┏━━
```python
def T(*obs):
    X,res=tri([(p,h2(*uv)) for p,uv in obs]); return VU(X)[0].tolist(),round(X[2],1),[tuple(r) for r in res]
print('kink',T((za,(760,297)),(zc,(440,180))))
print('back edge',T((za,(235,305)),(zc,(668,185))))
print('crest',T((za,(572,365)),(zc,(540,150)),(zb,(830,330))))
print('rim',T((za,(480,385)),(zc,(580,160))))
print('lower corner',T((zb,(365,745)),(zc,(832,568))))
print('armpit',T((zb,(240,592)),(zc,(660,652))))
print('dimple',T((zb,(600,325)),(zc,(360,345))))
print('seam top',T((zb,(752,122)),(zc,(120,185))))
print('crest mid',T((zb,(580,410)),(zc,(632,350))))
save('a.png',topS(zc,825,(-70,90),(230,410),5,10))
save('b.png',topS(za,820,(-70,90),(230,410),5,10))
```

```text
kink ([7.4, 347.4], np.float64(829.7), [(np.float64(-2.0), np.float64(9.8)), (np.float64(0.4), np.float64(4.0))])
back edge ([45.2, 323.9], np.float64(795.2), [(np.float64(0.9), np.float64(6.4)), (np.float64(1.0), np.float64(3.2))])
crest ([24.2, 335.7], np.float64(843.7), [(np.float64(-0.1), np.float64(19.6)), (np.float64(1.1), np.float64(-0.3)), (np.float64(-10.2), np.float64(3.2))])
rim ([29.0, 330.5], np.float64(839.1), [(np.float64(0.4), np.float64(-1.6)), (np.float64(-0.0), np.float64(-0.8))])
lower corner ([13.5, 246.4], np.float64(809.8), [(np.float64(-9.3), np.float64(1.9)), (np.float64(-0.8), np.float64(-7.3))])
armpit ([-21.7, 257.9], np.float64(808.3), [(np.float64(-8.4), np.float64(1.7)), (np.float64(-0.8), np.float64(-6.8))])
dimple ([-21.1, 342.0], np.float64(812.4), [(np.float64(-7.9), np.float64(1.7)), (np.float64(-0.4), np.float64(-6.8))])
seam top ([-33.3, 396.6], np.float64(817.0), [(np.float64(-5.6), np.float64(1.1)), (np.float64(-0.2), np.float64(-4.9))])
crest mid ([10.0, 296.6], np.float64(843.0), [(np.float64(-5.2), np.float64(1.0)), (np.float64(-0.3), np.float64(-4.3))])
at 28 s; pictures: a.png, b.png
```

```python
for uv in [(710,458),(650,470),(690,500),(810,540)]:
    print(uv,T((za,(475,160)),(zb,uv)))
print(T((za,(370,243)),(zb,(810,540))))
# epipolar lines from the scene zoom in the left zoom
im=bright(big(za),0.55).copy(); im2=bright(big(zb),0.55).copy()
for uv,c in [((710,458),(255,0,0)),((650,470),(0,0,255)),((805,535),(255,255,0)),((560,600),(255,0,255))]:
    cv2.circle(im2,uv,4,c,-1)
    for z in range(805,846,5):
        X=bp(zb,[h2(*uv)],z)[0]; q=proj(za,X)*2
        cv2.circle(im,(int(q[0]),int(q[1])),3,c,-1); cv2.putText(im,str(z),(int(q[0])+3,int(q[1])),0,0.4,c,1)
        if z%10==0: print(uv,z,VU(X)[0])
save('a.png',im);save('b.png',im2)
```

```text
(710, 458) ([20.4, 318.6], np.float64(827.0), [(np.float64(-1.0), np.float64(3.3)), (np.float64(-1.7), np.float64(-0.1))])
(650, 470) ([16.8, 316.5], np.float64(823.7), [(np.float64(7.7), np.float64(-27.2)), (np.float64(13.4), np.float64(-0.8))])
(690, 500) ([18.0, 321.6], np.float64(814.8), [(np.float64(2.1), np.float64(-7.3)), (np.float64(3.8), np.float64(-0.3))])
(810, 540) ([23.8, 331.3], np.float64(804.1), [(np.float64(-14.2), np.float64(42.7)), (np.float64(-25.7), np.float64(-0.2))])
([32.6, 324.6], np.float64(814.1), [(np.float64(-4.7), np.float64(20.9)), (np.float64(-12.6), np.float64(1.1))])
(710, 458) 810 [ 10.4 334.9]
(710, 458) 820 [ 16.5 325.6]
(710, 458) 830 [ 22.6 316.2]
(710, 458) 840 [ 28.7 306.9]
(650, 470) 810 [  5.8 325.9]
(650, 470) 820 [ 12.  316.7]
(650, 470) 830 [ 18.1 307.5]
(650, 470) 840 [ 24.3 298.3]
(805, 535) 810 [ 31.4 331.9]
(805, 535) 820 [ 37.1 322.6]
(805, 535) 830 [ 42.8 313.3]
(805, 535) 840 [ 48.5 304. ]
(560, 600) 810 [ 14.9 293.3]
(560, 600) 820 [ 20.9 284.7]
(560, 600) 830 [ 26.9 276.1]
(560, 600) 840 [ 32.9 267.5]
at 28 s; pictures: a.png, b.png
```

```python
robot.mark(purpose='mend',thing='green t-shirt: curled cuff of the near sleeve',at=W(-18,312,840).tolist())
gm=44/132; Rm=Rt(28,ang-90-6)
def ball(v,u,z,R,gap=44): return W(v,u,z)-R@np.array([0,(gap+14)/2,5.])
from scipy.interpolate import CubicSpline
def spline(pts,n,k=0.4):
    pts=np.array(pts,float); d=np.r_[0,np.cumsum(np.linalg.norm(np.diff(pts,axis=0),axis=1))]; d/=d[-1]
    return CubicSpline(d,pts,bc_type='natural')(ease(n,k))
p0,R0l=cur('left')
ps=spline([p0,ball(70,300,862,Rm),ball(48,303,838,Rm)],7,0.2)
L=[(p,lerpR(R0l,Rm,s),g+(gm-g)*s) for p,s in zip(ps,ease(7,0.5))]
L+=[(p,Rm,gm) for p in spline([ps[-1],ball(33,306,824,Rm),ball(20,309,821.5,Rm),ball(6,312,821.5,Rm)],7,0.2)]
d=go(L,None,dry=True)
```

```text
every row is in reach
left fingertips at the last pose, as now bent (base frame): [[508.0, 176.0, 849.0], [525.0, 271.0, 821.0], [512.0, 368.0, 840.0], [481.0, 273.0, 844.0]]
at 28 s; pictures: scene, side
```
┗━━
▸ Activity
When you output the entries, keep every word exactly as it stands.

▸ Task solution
```python
def T(*obs):
    X,res=tri([(p,h2(*uv)) for p,uv in obs]); return VU(X)[0].tolist(),round(X[2],1),[tuple(r) for r in res]
print('kink',T((za,(760,297)),(zc,(440,180))))
print('back edge',T((za,(235,305)),(zc,(668,185))))
print('crest',T((za,(572,365)),(zc,(540,150)),(zb,(830,330))))
print('rim',T((za,(480,385)),(zc,(580,160))))
print('lower corner',T((zb,(365,745)),(zc,(832,568))))
print('armpit',T((zb,(240,592)),(zc,(660,652))))
print('dimple',T((zb,(600,325)),(zc,(360,345))))
print('seam top',T((zb,(752,122)),(zc,(120,185))))
print('crest mid',T((zb,(580,410)),(zc,(632,350))))
save('a.png',topS(zc,825,(-70,90),(230,410),5,10))
save('b.png',topS(za,820,(-70,90),(230,410),5,10))
```

```text
kink ([7.4, 347.4], np.float64(829.7), [(np.float64(-2.0), np.float64(9.8)), (np.float64(0.4), np.float64(4.0))])
back edge ([45.2, 323.9], np.float64(795.2), [(np.float64(0.9), np.float64(6.4)), (np.float64(1.0), np.float64(3.2))])
crest ([24.2, 335.7], np.float64(843.7), [(np.float64(-0.1), np.float64(19.6)), (np.float64(1.1), np.float64(-0.3)), (np.float64(-10.2), np.float64(3.2))])
rim ([29.0, 330.5], np.float64(839.1), [(np.float64(0.4), np.float64(-1.6)), (np.float64(-0.0), np.float64(-0.8))])
lower corner ([13.5, 246.4], np.float64(809.8), [(np.float64(-9.3), np.float64(1.9)), (np.float64(-0.8), np.float64(-7.3))])
armpit ([-21.7, 257.9], np.float64(808.3), [(np.float64(-8.4), np.float64(1.7)), (np.float64(-0.8), np.float64(-6.8))])
dimple ([-21.1, 342.0], np.float64(812.4), [(np.float64(-7.9), np.float64(1.7)), (np.float64(-0.4), np.float64(-6.8))])
seam top ([-33.3, 396.6], np.float64(817.0), [(np.float64(-5.6), np.float64(1.1)), (np.float64(-0.2), np.float64(-4.9))])
crest mid ([10.0, 296.6], np.float64(843.0), [(np.float64(-5.2), np.float64(1.0)), (np.float64(-0.3), np.float64(-4.3))])
at 28 s; pictures: a.png, b.png
```

```python
for uv in [(710,458),(650,470),(690,500),(810,540)]:
    print(uv,T((za,(475,160)),(zb,uv)))
print(T((za,(370,243)),(zb,(810,540))))
# epipolar lines from the scene zoom in the left zoom
im=bright(big(za),0.55).copy(); im2=bright(big(zb),0.55).copy()
for uv,c in [((710,458),(255,0,0)),((650,470),(0,0,255)),((805,535),(255,255,0)),((560,600),(255,0,255))]:
    cv2.circle(im2,uv,4,c,-1)
    for z in range(805,846,5):
        X=bp(zb,[h2(*uv)],z)[0]; q=proj(za,X)*2
        cv2.circle(im,(int(q[0]),int(q[1])),3,c,-1); cv2.putText(im,str(z),(int(q[0])+3,int(q[1])),0,0.4,c,1)
        if z%10==0: print(uv,z,VU(X)[0])
save('a.png',im);save('b.png',im2)
```

```text
(710, 458) ([20.4, 318.6], np.float64(827.0), [(np.float64(-1.0), np.float64(3.3)), (np.float64(-1.7), np.float64(-0.1))])
(650, 470) ([16.8, 316.5], np.float64(823.7), [(np.float64(7.7), np.float64(-27.2)), (np.float64(13.4), np.float64(-0.8))])
(690, 500) ([18.0, 321.6], np.float64(814.8), [(np.float64(2.1), np.float64(-7.3)), (np.float64(3.8), np.float64(-0.3))])
(810, 540) ([23.8, 331.3], np.float64(804.1), [(np.float64(-14.2), np.float64(42.7)), (np.float64(-25.7), np.float64(-0.2))])
([32.6, 324.6], np.float64(814.1), [(np.float64(-4.7), np.float64(20.9)), (np.float64(-12.6), np.float64(1.1))])
(710, 458) 810 [ 10.4 334.9]
(710, 458) 820 [ 16.5 325.6]
(710, 458) 830 [ 22.6 316.2]
(710, 458) 840 [ 28.7 306.9]
(650, 470) 810 [  5.8 325.9]
(650, 470) 820 [ 12.  316.7]
(650, 470) 830 [ 18.1 307.5]
(650, 470) 840 [ 24.3 298.3]
(805, 535) 810 [ 31.4 331.9]
(805, 535) 820 [ 37.1 322.6]
(805, 535) 830 [ 42.8 313.3]
(805, 535) 840 [ 48.5 304. ]
(560, 600) 810 [ 14.9 293.3]
(560, 600) 820 [ 20.9 284.7]
(560, 600) 830 [ 26.9 276.1]
(560, 600) 840 [ 32.9 267.5]
at 28 s; pictures: a.png, b.png
```

```python
robot.mark(purpose='mend',thing='green t-shirt: curled cuff of the near sleeve',at=W(-18,312,840).tolist())
gm=44/132; Rm=Rt(28,ang-90-6)
def ball(v,u,z,R,gap=44): return W(v,u,z)-R@np.array([0,(gap+14)/2,5.])
from scipy.interpolate import CubicSpline
def spline(pts,n,k=0.4):
    pts=np.array(pts,float); d=np.r_[0,np.cumsum(np.linalg.norm(np.diff(pts,axis=0),axis=1))]; d/=d[-1]
    return CubicSpline(d,pts,bc_type='natural')(ease(n,k))
p0,R0l=cur('left')
ps=spline([p0,ball(70,300,862,Rm),ball(48,303,838,Rm)],7,0.2)
L=[(p,lerpR(R0l,Rm,s),g+(gm-g)*s) for p,s in zip(ps,ease(7,0.5))]
L+=[(p,Rm,gm) for p in spline([ps[-1],ball(33,306,824,Rm),ball(20,309,821.5,Rm),ball(6,312,821.5,Rm)],7,0.2)]
d=go(L,None,dry=True)
```

```text
every row is in reach
left fingertips at the last pose, as now bent (base frame): [[508.0, 176.0, 849.0], [525.0, 271.0, 821.0], [512.0, 368.0, 840.0], [481.0, 273.0, 844.0]]
at 28 s; pictures: scene, side
```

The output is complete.